The name hatch may derive from hitch-gate, often found on the borders of forests to prevent cattle straying. Colney Hatch at one time marked the southern boundary of the royal hunting ground Enfield Chase.

==History==
The area became well known from the mid-19th century following the building of Colney Hatch Lunatic Asylum (renamed Friern Mental Hospital in 1937), which gained such notoriety that the name Colney Hatch appeared in various terms of abuse associated with the concept of madness.

It forms the meeting point between the London Borough of Barnet and the London Borough of Haringey, and stretches over the border into Colney Hatch Park in the old borough of Southgate. When various places, such as the mental hospital itself, changed their name, the borough of Southgate decided that nothing in the borough should be called Colney Hatch and changed the name of Colney Hatch Park to New Southgate, an area which crosses the boroughs and corresponds approximately to the N11 postcode district. Colney Hatch includes the location of the former Colney Hatch Lunatic Asylum on Friern Barnet Road, opened in 1851. The asylum eventually became known as Friern Hospital and was closed down in 1993. The extensive grounds on which Friern Hospital and Halliwick Hospital (its sister institution for day patients) stood have since been redeveloped as two housing estates, Princess Park Manor and Friern Village.

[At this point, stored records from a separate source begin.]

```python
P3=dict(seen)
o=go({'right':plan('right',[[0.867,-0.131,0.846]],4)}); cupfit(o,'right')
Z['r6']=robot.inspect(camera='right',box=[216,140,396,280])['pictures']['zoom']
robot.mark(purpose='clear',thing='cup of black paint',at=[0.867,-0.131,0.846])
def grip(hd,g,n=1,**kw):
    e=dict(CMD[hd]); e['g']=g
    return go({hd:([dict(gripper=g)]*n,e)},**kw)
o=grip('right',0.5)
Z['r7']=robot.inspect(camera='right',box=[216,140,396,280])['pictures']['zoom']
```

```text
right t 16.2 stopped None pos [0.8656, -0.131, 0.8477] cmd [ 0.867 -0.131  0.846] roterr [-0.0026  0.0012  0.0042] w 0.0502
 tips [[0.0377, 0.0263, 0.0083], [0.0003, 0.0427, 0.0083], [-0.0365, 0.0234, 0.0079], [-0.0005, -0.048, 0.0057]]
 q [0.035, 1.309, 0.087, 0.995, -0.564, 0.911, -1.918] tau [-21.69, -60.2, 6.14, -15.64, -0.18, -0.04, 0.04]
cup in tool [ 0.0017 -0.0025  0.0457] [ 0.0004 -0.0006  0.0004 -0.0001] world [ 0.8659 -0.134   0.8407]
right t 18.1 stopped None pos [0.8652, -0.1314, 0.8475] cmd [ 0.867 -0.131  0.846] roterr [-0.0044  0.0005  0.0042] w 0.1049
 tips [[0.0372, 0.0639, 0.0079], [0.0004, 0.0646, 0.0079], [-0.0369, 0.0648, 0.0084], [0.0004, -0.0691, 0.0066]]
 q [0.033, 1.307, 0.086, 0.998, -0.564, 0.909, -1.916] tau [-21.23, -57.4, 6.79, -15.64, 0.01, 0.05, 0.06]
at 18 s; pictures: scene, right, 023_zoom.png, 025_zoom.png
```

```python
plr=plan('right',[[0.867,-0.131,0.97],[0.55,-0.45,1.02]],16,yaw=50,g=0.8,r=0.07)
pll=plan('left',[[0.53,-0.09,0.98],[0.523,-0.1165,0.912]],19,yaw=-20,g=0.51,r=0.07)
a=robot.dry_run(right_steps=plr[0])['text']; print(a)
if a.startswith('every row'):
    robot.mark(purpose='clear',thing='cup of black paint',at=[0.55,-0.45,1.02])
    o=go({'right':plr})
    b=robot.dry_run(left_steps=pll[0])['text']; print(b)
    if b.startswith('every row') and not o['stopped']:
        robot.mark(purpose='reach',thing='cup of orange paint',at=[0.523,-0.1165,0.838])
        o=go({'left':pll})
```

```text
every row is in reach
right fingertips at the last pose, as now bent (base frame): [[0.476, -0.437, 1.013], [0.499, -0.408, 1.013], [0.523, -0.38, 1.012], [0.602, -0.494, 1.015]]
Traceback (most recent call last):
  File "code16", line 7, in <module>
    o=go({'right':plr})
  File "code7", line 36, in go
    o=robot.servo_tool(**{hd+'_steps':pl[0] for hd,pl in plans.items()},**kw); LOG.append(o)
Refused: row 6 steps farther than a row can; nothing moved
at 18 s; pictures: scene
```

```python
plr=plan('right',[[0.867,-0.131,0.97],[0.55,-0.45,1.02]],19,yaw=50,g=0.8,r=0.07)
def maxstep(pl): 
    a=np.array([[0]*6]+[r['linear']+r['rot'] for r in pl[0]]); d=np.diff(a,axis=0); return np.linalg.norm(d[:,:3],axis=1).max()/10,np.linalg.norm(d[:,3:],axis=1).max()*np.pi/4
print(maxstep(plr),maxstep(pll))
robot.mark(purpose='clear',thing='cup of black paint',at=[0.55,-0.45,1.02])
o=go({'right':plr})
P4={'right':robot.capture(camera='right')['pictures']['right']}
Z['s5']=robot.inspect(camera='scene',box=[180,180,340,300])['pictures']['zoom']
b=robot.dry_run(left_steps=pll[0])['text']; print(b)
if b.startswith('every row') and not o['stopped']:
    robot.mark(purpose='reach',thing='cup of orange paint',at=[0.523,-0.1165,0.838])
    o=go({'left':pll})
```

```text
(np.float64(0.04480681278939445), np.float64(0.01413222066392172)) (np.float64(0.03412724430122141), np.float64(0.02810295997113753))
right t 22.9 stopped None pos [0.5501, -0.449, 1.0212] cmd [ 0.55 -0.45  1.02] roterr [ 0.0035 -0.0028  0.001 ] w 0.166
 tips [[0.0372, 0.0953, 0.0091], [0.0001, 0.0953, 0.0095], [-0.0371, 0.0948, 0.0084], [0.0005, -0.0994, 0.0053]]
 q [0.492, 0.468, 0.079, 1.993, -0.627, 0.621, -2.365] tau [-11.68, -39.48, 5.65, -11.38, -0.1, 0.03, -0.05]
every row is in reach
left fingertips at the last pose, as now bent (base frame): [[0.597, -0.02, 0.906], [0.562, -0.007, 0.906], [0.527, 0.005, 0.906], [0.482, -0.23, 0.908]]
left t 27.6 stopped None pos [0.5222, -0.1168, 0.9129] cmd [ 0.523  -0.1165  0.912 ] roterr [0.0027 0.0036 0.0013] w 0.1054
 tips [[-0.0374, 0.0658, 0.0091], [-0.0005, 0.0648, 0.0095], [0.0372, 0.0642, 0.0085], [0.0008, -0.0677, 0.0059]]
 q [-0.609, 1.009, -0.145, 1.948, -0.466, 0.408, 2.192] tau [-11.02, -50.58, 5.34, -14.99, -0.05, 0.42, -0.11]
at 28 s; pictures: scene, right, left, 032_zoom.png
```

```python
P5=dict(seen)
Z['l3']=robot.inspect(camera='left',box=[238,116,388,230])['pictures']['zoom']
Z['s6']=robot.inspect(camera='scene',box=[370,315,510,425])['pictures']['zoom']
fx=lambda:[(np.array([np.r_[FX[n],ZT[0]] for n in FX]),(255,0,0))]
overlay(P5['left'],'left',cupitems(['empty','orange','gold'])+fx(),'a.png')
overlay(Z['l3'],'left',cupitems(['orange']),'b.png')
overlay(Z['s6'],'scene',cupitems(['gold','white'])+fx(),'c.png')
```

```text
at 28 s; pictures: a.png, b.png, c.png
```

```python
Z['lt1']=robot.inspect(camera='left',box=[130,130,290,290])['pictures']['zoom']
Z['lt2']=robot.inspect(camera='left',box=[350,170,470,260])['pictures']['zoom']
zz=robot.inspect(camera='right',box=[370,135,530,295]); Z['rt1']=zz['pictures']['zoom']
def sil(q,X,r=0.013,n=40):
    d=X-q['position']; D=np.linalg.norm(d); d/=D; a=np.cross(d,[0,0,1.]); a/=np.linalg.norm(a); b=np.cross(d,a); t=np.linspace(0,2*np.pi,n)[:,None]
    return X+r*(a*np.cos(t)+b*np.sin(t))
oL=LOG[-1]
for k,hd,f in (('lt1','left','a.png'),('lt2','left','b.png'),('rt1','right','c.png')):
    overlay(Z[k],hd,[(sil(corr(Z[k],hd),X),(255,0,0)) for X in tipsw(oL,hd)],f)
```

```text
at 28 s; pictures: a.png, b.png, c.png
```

Nearby is New Southgate railway station, originally called Colney Hatch but renamed several times from the mid-19th century onwards, taking its present name on the electrification of the line in 1976.

William Le Queux in a novel from 1913 ,"The Wiles of the Wicked" mentions Colney Hatch. "She turned and twisted and toyed with her menu, tinkling and jingling the whole time like a coral consoler or an infant’s rattle. Little wonder, I thought, that she remained a spinster. With such an irritating person to head his household, the unfortunate husband would be a candidate for Colney Hatch within a month. Yet she was evidently a very welcome guest at Mrs Anson’s table, for my hostess addressed her as “dear,” and seemed to consider whatever positive opinion she expressed as entirely beyond dispute."